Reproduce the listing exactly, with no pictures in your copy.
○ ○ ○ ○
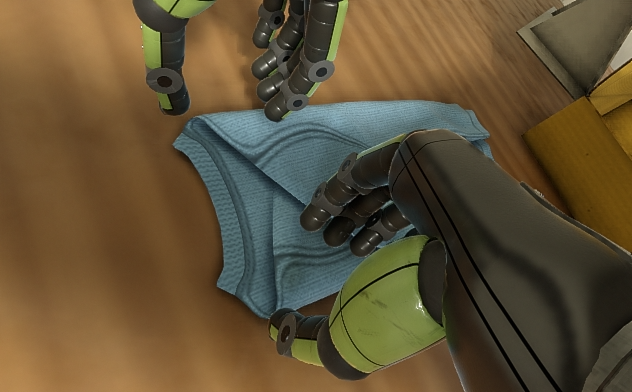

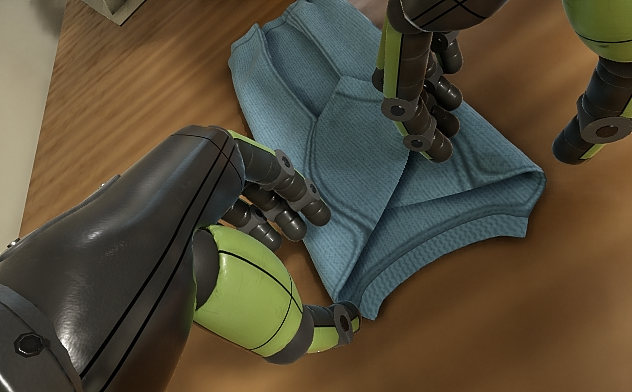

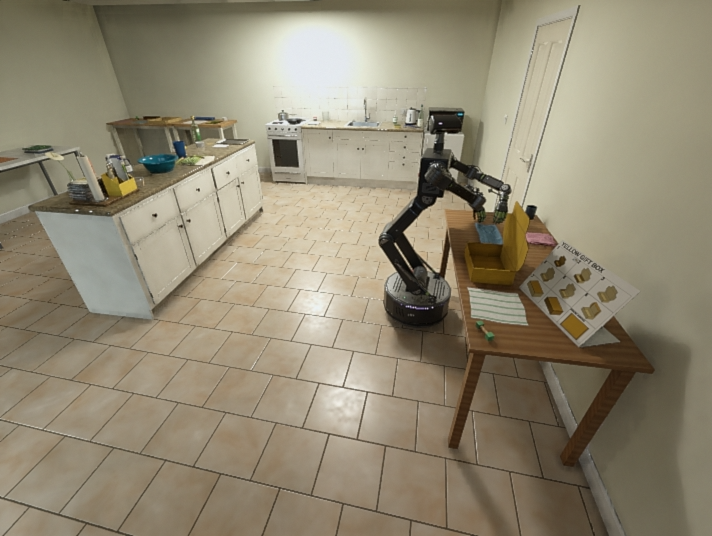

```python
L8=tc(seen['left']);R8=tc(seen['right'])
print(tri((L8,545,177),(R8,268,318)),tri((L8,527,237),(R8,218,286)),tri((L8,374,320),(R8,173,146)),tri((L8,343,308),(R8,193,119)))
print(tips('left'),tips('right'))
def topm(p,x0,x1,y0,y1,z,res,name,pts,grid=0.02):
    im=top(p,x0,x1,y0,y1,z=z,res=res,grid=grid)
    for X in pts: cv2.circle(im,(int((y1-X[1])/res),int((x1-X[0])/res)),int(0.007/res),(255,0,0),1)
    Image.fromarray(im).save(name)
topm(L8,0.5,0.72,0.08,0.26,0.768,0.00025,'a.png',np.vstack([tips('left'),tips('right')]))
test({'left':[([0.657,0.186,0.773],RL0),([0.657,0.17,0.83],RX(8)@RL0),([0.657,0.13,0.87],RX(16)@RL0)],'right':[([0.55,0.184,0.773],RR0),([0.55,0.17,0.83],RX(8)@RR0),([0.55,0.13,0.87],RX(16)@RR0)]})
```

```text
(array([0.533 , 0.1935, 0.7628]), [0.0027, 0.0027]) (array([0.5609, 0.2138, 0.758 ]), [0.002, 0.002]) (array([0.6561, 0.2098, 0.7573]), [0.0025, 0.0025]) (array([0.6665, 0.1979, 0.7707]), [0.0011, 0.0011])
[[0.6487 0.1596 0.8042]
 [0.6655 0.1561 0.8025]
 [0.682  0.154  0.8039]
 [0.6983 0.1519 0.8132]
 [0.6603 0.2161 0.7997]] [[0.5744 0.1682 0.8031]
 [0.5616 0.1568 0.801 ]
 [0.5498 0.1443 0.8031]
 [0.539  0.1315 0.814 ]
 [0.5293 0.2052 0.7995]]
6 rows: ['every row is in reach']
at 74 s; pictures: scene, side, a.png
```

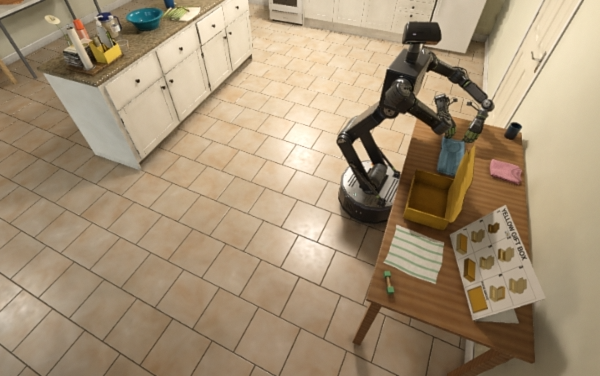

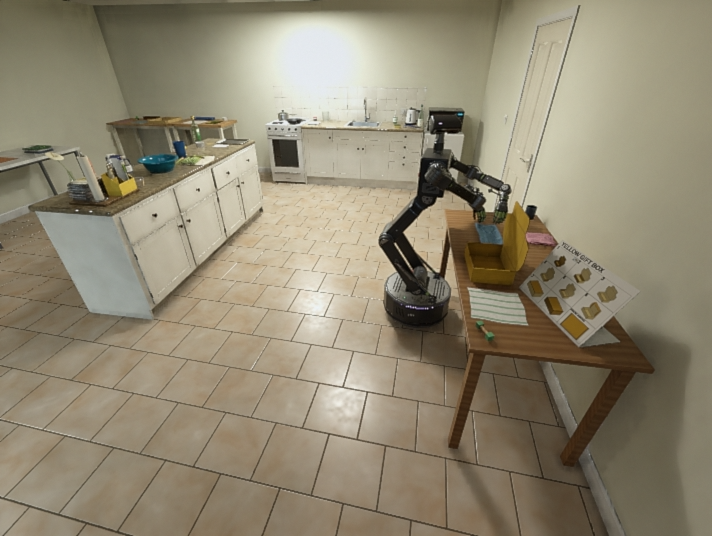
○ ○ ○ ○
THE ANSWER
```python
L8=tc(seen['left']);R8=tc(seen['right'])
print(tri((L8,545,177),(R8,268,318)),tri((L8,527,237),(R8,218,286)),tri((L8,374,320),(R8,173,146)),tri((L8,343,308),(R8,193,119)))
print(tips('left'),tips('right'))
def topm(p,x0,x1,y0,y1,z,res,name,pts,grid=0.02):
    im=top(p,x0,x1,y0,y1,z=z,res=res,grid=grid)
    for X in pts: cv2.circle(im,(int((y1-X[1])/res),int((x1-X[0])/res)),int(0.007/res),(255,0,0),1)
    Image.fromarray(im).save(name)
topm(L8,0.5,0.72,0.08,0.26,0.768,0.00025,'a.png',np.vstack([tips('left'),tips('right')]))
test({'left':[([0.657,0.186,0.773],RL0),([0.657,0.17,0.83],RX(8)@RL0),([0.657,0.13,0.87],RX(16)@RL0)],'right':[([0.55,0.184,0.773],RR0),([0.55,0.17,0.83],RX(8)@RR0),([0.55,0.13,0.87],RX(16)@RR0)]})
```

```text
(array([0.533 , 0.1935, 0.7628]), [0.0027, 0.0027]) (array([0.5609, 0.2138, 0.758 ]), [0.002, 0.002]) (array([0.6561, 0.2098, 0.7573]), [0.0025, 0.0025]) (array([0.6665, 0.1979, 0.7707]), [0.0011, 0.0011])
[[0.6487 0.1596 0.8042]
 [0.6655 0.1561 0.8025]
 [0.682  0.154  0.8039]
 [0.6983 0.1519 0.8132]
 [0.6603 0.2161 0.7997]] [[0.5744 0.1682 0.8031]
 [0.5616 0.1568 0.801 ]
 [0.5498 0.1443 0.8031]
 [0.539  0.1315 0.814 ]
 [0.5293 0.2052 0.7995]]
6 rows: ['every row is in reach']
at 74 s; pictures: scene, side, a.png
```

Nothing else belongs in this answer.